And now, as our dreamer watched this new race of men fashioning their weapons, feeding their oxen, and hunting the wild stag, his attention was arrested by a long train of people crossing a neighbouring plain, weeping and wailing as they went. At the head of this procession, lying on a stretcher made of tree-boughs, lay a dead chieftain, and as the line moved on, men threw down their tools, and women their spinning, and joined the throng. On they went to where two upright slabs of stone with another laid across them formed the opening to a long mound or chamber. Into this the bearers passed with lighted torches, and in a niche ready prepared placed the dead chieftain in a sitting posture with the knees drawn up, placing by his side his flint spear and polished axe, his necklace of shells, and the bowl from which he had fed. Then followed the funeral feast, when, with shouts and wailing, fires were lighted, and animals slaughtered and cooked, while the chieftain was not forgotten, but portions were left for his use, and then the earth was piled up again around the mouth of the chamber, till it should be opened at some future time to place another member of his family by his side, or till in after ages the antiquary should rifle his resting-place to study the mode of burial in the Neolithic or Polished Stone Age.
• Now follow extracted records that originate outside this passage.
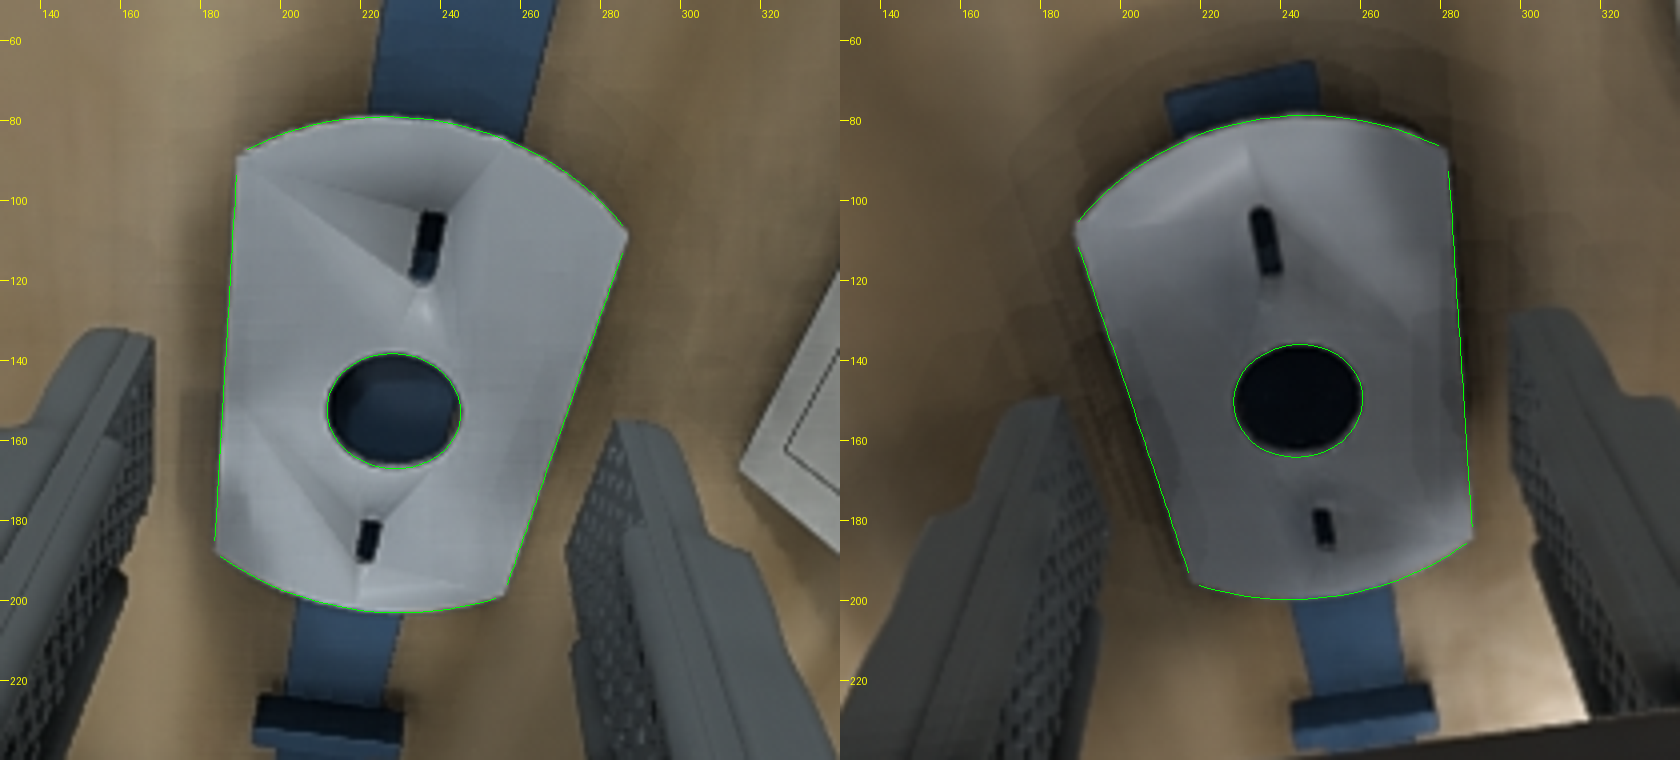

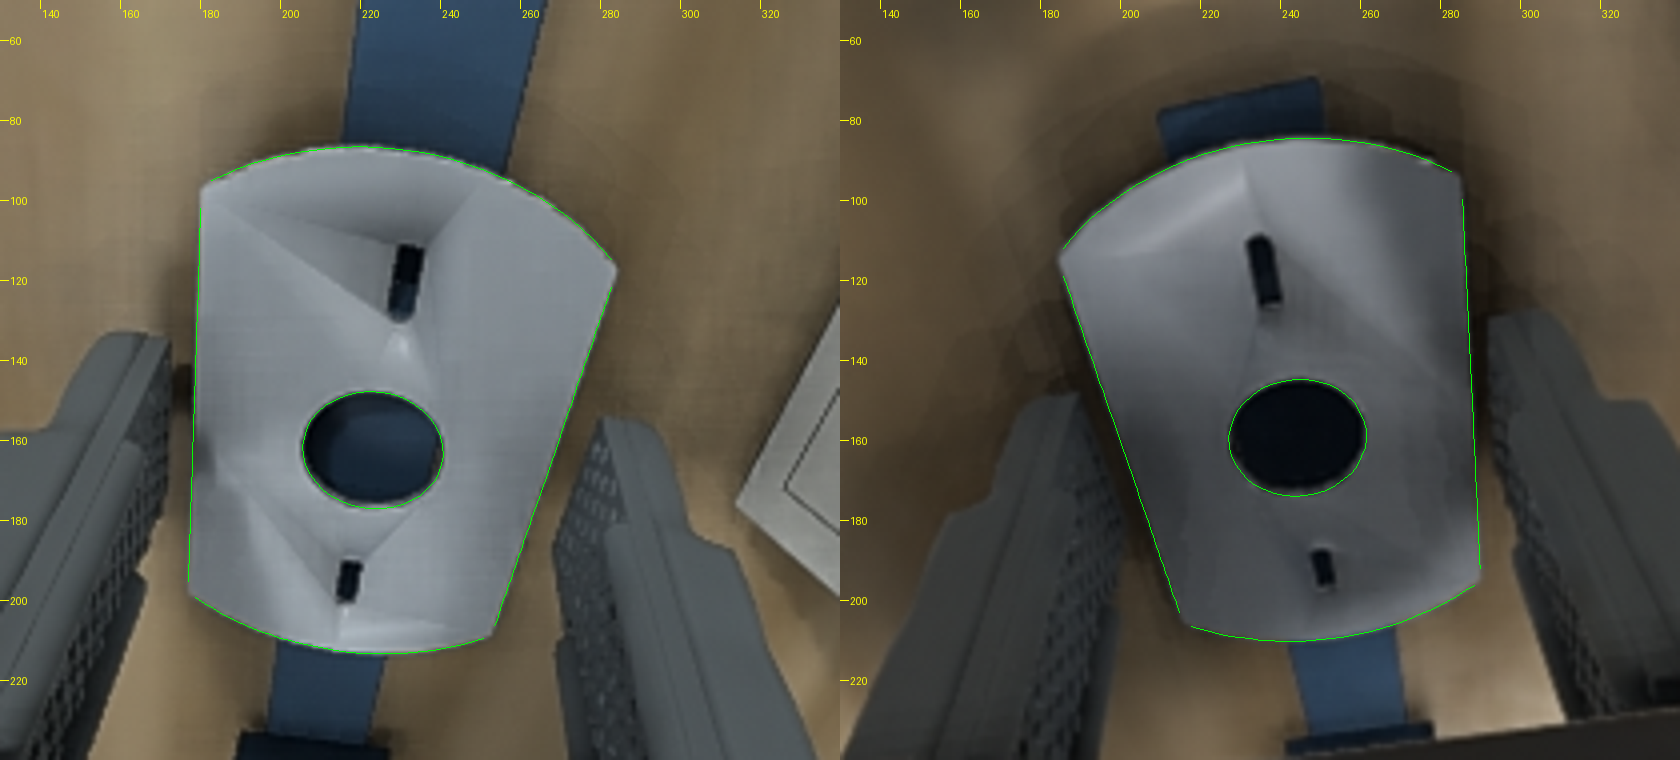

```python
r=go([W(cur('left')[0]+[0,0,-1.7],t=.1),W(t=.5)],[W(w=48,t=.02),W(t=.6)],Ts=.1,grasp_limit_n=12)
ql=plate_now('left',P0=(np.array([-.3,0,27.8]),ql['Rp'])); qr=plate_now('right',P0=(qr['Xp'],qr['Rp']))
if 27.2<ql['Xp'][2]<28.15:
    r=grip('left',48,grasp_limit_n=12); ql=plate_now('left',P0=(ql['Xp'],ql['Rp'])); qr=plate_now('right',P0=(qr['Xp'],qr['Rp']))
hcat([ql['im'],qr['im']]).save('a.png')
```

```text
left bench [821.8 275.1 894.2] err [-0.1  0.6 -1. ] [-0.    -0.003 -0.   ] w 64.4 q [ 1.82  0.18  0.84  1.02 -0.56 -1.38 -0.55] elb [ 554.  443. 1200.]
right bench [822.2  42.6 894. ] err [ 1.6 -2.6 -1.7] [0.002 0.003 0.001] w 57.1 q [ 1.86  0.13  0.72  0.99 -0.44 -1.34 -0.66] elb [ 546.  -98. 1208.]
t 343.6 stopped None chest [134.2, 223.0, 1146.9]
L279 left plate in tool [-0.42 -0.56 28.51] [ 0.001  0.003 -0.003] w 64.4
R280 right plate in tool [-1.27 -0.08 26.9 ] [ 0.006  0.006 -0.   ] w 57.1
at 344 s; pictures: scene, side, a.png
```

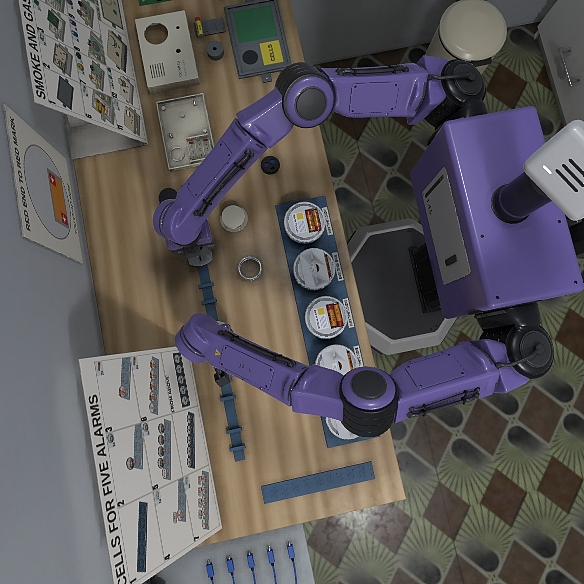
Time passed on in the magician's dream, and little by little the caves were entirely deserted as men learnt to build huts of wood and stone. And as they advanced in knowledge they began to melt metals and pour them into moulds, making bronze knives and hatchets, swords and spears; and they fashioned brooches and bracelets of bronze and gold, though they still also used their necklaces of shells and their polished stone weapons. They began, too, to keep ducks and fowls, cows and horses; they knew how to weave in looms, and to make cloaks and tunics; and when they buried their dead it was no longer in a crouching position. They laid them decently to rest, as if in sleep, in the barrows where they are found to this day with bronze weapons by their side.
Then as time went on they learnt to melt even hard iron, and to beat it into swords and plough-shares, and they lived in well-built huts with stone foundations. Their custom of burial, too, was again changed, and they burnt their dead, placing the ashes in a funeral urn.
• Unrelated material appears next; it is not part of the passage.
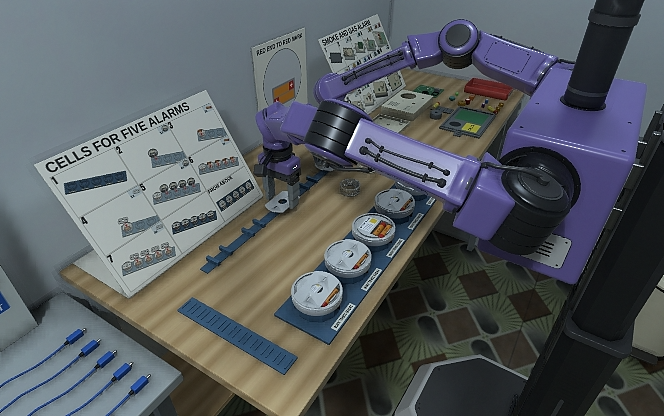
By this time the Britons, as they were now called, had begun to gather together in villages and towns, and the Romans ruled over them. Now when men passed through the wild country they were often finely dressed in cloth tunics, wearing arm rings of gold, some even driving in war-chariots, carrying shields made of wickerwork covered with leather. Still many of the country people who laboured in the field kept their old clothing of beast skins; they grew their corn and stored it in cavities of the rocks; they made basket-work boats covered with skin, in which they ventured out to sea. So things went on for a long period till at last a troubled time came, and the quiet valleys were disturbed by wandering people who fled from the towns and took refuge in the forests; for the Romans after three hundred and fifty years of rule had gone back home to Italy, and a new and barbarous people called the Jutes, Angles, and Saxons, came over the sea from Jutland and drove the Britons from their homes.
And so once more the caves became the abode of man, for the harassed Britons brought what few things they could carry away from their houses and hid themselves there from their enemies. How little they thought, as they lay down to sleep on the cavern floor, that beneath them lay the remains of two ages of men! They knew nothing of the woman who had dropped her stone spindle-whorl into the fire, on which the food of Neolithic man had been cooking in rough pots of clay; they never dug down to the layer of gnawed bones, nor did they even in their dreams picture the hyæna haunting his ancient den, for a hyæna was an animal they had never seen. Still less would they have believed that at one time, countless ages before, their island had been part of the continent, and that men, living in the cave where they now lay, had cut down trees with rough flints, and fought with such unknown animals as the mammoth and the sabre-toothed tiger.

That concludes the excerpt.